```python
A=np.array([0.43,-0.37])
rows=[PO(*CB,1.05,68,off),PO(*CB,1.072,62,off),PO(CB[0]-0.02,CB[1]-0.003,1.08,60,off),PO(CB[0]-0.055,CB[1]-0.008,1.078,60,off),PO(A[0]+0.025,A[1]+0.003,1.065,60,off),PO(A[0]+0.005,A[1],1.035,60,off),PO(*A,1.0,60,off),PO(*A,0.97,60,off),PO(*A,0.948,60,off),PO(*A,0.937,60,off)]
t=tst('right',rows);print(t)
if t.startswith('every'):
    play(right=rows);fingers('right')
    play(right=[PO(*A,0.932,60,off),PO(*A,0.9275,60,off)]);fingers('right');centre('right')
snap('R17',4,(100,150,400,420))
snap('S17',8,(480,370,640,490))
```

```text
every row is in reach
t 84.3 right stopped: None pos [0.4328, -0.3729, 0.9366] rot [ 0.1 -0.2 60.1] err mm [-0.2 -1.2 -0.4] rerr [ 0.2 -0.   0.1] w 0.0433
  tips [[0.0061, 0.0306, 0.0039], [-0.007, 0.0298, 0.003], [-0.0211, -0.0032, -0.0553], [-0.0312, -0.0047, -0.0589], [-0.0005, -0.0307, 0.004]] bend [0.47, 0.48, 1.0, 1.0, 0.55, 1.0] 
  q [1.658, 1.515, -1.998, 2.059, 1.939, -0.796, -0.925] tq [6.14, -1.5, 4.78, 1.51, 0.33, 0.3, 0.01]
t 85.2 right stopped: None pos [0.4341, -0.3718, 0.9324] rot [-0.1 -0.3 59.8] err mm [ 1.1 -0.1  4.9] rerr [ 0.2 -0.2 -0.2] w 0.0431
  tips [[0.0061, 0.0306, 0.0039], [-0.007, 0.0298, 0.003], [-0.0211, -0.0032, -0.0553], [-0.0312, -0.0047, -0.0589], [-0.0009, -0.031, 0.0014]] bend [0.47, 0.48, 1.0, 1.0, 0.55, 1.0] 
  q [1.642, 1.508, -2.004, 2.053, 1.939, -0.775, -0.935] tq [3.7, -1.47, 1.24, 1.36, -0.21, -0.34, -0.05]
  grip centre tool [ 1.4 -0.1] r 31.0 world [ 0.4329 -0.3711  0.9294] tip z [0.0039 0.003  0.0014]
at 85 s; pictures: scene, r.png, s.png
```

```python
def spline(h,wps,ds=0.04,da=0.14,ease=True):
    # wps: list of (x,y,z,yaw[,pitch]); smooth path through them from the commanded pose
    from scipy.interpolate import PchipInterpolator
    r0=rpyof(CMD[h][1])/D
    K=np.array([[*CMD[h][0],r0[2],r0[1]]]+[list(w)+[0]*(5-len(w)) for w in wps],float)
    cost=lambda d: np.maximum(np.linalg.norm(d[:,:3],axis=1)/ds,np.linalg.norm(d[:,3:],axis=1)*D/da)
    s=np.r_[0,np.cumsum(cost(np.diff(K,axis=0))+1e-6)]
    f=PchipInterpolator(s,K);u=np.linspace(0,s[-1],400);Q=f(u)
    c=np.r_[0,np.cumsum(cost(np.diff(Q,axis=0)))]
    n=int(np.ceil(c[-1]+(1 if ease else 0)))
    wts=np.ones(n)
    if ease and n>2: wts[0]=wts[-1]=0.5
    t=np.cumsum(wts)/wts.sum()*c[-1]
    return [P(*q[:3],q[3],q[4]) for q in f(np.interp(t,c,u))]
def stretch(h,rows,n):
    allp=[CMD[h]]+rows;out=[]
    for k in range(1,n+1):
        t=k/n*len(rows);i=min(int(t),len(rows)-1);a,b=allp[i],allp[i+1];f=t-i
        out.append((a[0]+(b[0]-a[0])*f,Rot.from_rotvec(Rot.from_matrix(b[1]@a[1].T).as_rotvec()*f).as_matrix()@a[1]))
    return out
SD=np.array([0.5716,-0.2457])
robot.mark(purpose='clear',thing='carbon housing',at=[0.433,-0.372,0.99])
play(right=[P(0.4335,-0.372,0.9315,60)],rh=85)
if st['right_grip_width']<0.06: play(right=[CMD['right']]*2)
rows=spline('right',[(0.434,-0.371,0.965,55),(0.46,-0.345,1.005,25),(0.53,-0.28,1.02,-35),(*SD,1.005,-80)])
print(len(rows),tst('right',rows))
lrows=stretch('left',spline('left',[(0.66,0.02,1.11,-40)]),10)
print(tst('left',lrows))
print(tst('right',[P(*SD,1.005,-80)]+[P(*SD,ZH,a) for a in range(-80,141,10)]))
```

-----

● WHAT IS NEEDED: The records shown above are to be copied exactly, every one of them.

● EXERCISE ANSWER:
```python
A=np.array([0.43,-0.37])
rows=[PO(*CB,1.05,68,off),PO(*CB,1.072,62,off),PO(CB[0]-0.02,CB[1]-0.003,1.08,60,off),PO(CB[0]-0.055,CB[1]-0.008,1.078,60,off),PO(A[0]+0.025,A[1]+0.003,1.065,60,off),PO(A[0]+0.005,A[1],1.035,60,off),PO(*A,1.0,60,off),PO(*A,0.97,60,off),PO(*A,0.948,60,off),PO(*A,0.937,60,off)]
t=tst('right',rows);print(t)
if t.startswith('every'):
    play(right=rows);fingers('right')
    play(right=[PO(*A,0.932,60,off),PO(*A,0.9275,60,off)]);fingers('right');centre('right')
snap('R17',4,(100,150,400,420))
snap('S17',8,(480,370,640,490))
```

```text
every row is in reach
t 84.3 right stopped: None pos [0.4328, -0.3729, 0.9366] rot [ 0.1 -0.2 60.1] err mm [-0.2 -1.2 -0.4] rerr [ 0.2 -0.   0.1] w 0.0433
  tips [[0.0061, 0.0306, 0.0039], [-0.007, 0.0298, 0.003], [-0.0211, -0.0032, -0.0553], [-0.0312, -0.0047, -0.0589], [-0.0005, -0.0307, 0.004]] bend [0.47, 0.48, 1.0, 1.0, 0.55, 1.0] 
  q [1.658, 1.515, -1.998, 2.059, 1.939, -0.796, -0.925] tq [6.14, -1.5, 4.78, 1.51, 0.33, 0.3, 0.01]
t 85.2 right stopped: None pos [0.4341, -0.3718, 0.9324] rot [-0.1 -0.3 59.8] err mm [ 1.1 -0.1  4.9] rerr [ 0.2 -0.2 -0.2] w 0.0431
  tips [[0.0061, 0.0306, 0.0039], [-0.007, 0.0298, 0.003], [-0.0211, -0.0032, -0.0553], [-0.0312, -0.0047, -0.0589], [-0.0009, -0.031, 0.0014]] bend [0.47, 0.48, 1.0, 1.0, 0.55, 1.0] 
  q [1.642, 1.508, -2.004, 2.053, 1.939, -0.775, -0.935] tq [3.7, -1.47, 1.24, 1.36, -0.21, -0.34, -0.05]
  grip centre tool [ 1.4 -0.1] r 31.0 world [ 0.4329 -0.3711  0.9294] tip z [0.0039 0.003  0.0014]
at 85 s; pictures: scene, r.png, s.png
```

```python
def spline(h,wps,ds=0.04,da=0.14,ease=True):
    # wps: list of (x,y,z,yaw[,pitch]); smooth path through them from the commanded pose
    from scipy.interpolate import PchipInterpolator
    r0=rpyof(CMD[h][1])/D
    K=np.array([[*CMD[h][0],r0[2],r0[1]]]+[list(w)+[0]*(5-len(w)) for w in wps],float)
    cost=lambda d: np.maximum(np.linalg.norm(d[:,:3],axis=1)/ds,np.linalg.norm(d[:,3:],axis=1)*D/da)
    s=np.r_[0,np.cumsum(cost(np.diff(K,axis=0))+1e-6)]
    f=PchipInterpolator(s,K);u=np.linspace(0,s[-1],400);Q=f(u)
    c=np.r_[0,np.cumsum(cost(np.diff(Q,axis=0)))]
    n=int(np.ceil(c[-1]+(1 if ease else 0)))
    wts=np.ones(n)
    if ease and n>2: wts[0]=wts[-1]=0.5
    t=np.cumsum(wts)/wts.sum()*c[-1]
    return [P(*q[:3],q[3],q[4]) for q in f(np.interp(t,c,u))]
def stretch(h,rows,n):
    allp=[CMD[h]]+rows;out=[]
    for k in range(1,n+1):
        t=k/n*len(rows);i=min(int(t),len(rows)-1);a,b=allp[i],allp[i+1];f=t-i
        out.append((a[0]+(b[0]-a[0])*f,Rot.from_rotvec(Rot.from_matrix(b[1]@a[1].T).as_rotvec()*f).as_matrix()@a[1]))
    return out
SD=np.array([0.5716,-0.2457])
robot.mark(purpose='clear',thing='carbon housing',at=[0.433,-0.372,0.99])
play(right=[P(0.4335,-0.372,0.9315,60)],rh=85)
if st['right_grip_width']<0.06: play(right=[CMD['right']]*2)
rows=spline('right',[(0.434,-0.371,0.965,55),(0.46,-0.345,1.005,25),(0.53,-0.28,1.02,-35),(*SD,1.005,-80)])
print(len(rows),tst('right',rows))
lrows=stretch('left',spline('left',[(0.66,0.02,1.11,-40)]),10)
print(tst('left',lrows))
print(tst('right',[P(*SD,1.005,-80)]+[P(*SD,ZH,a) for a in range(-80,141,10)]))
```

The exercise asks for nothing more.